The enticement of a cryptocurrency jackpot mixed with professed true love proved to be a costly combination for a Twin Cities man who kept his wife in the dark about the siphoning of their savings.
Police say the Eden Prairie resident was cheated out of more than $9 million over an increasingly costly half-year span when someone he connected with on LinkedIn reeled him in with promises of quick riches and a plea for him to abandon his wife and run off together.
"No one in the office has heard of a crypto fraud case as big," John Stiles, spokesman for Minnesota Attorney General Keith Ellison, said of how the monetary loss ranks among their cryptocurrency scam investigations. "In fact, their eyes popped when I told them the amount."
The slippery-slope disappearance of the couple's money is detailed in a search warrant affidavit that an Eden Prairie police detective filed in Hennepin County District Court asking permission for him to scrutinize the man's financial dealings from Dec. 21 to June 8, when the last of the wire transactions was made.
The supposed investments the man believed would yield big cryptocurrency returns went from routinely topping $100,000 to $2.1 million in a single transaction in the scheme's waning days, the filing disclosed.

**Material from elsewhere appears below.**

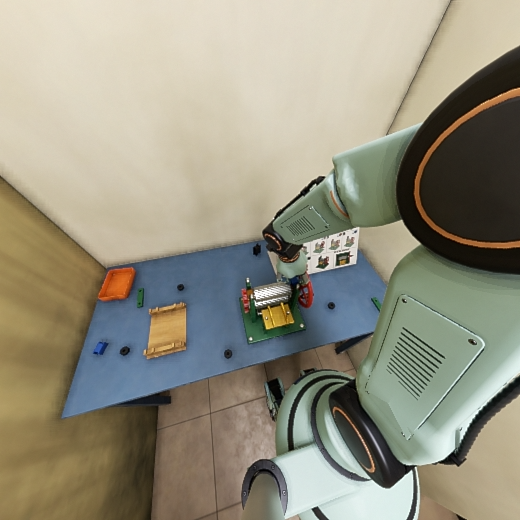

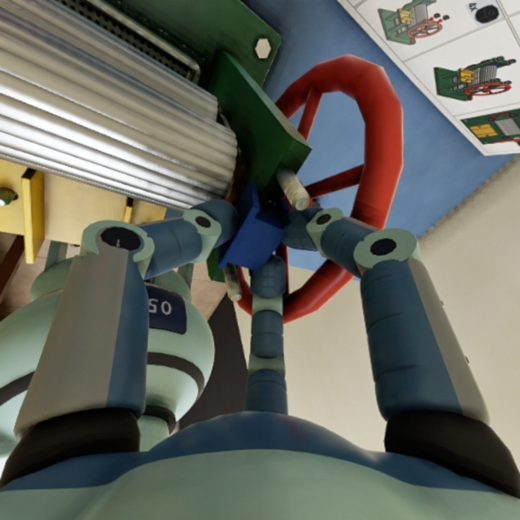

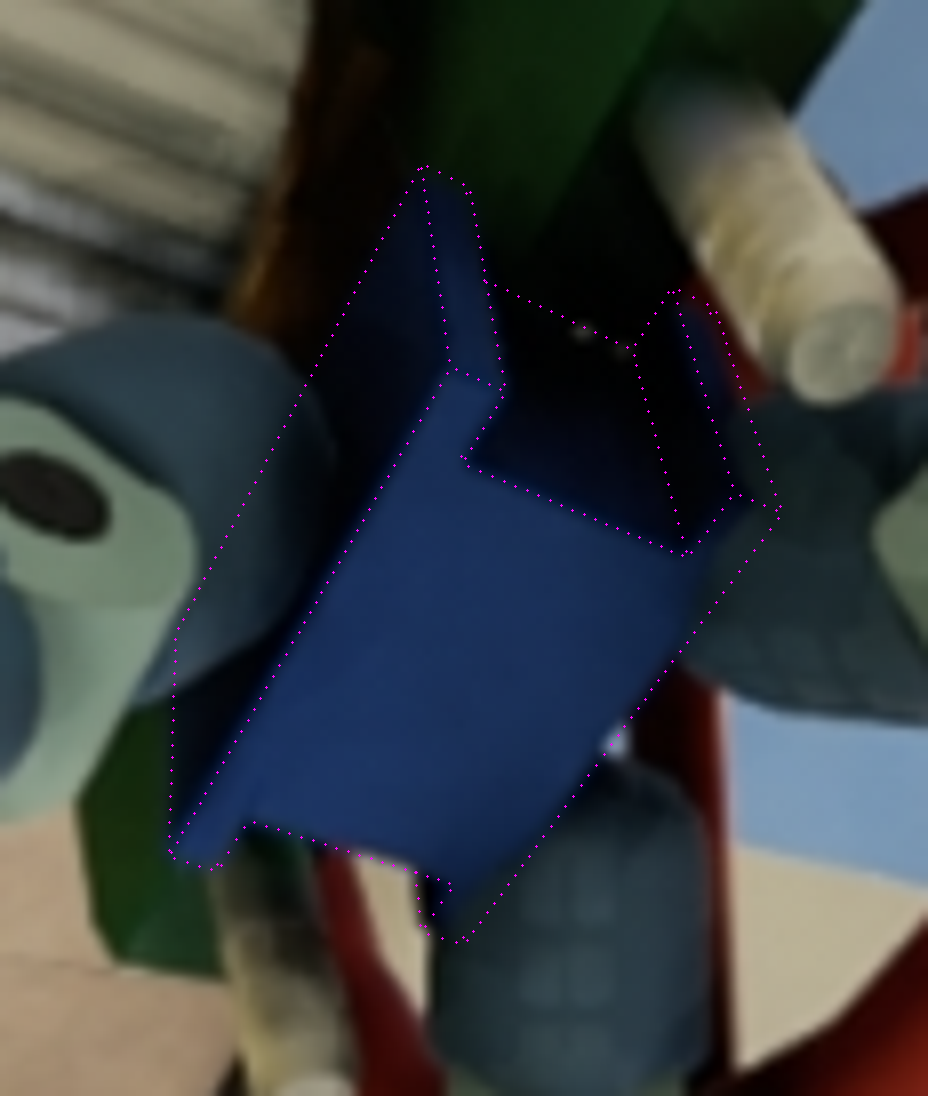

The damage, according the detective, who specializes in cryptocurrency and romance scams: $9.2 million in 21 transactions.
In the simplest terms, cryptocurrency is unregulated digital money, which is usually named by the company offering it. You buy a certain amount and your transaction is recorded in a digital ledger, which down the line is used to make sure you have enough of a balance to cover your transaction.